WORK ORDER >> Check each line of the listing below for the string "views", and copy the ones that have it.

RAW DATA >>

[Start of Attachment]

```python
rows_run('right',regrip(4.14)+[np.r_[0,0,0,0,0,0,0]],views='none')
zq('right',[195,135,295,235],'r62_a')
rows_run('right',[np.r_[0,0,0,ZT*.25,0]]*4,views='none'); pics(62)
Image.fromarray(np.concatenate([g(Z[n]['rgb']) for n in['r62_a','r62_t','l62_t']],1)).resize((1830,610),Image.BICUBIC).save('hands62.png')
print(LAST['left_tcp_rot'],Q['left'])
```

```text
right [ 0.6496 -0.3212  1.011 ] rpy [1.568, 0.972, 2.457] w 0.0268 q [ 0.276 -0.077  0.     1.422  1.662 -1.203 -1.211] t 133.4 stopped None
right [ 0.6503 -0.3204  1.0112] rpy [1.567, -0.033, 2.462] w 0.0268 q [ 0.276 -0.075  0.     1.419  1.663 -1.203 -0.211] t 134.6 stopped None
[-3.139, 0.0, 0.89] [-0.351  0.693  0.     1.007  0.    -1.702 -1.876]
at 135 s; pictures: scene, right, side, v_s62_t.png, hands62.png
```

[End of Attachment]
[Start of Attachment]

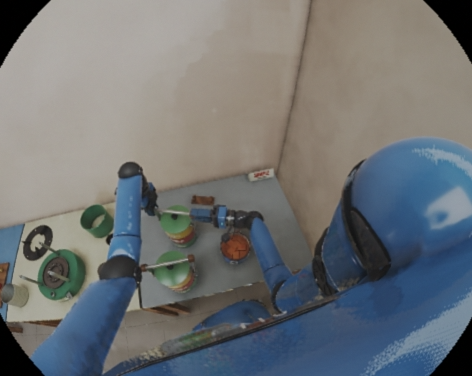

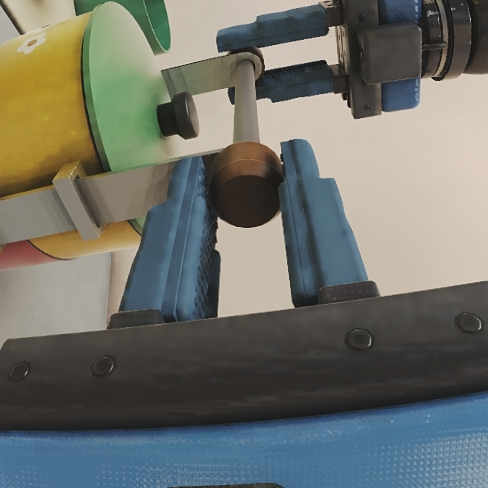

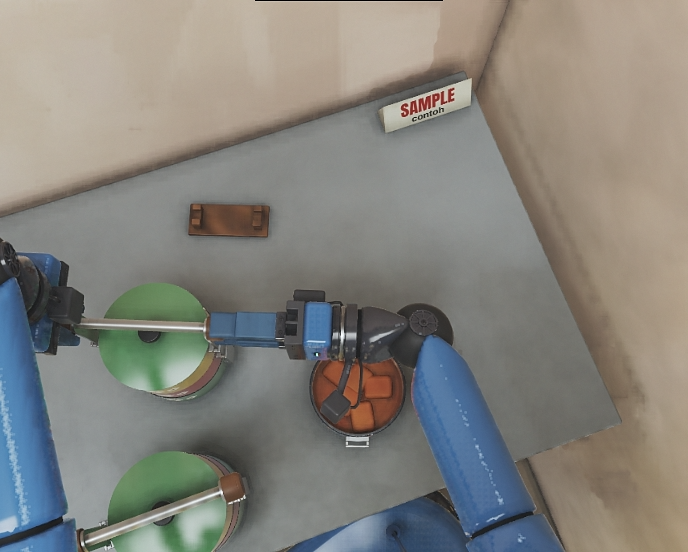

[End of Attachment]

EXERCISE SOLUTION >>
rows_run('right',regrip(4.14)+[np.r_[0,0,0,0,0,0,0]],views='none')
rows_run('right',[np.r_[0,0,0,ZT*.25,0]]*4,views='none'); pics(62)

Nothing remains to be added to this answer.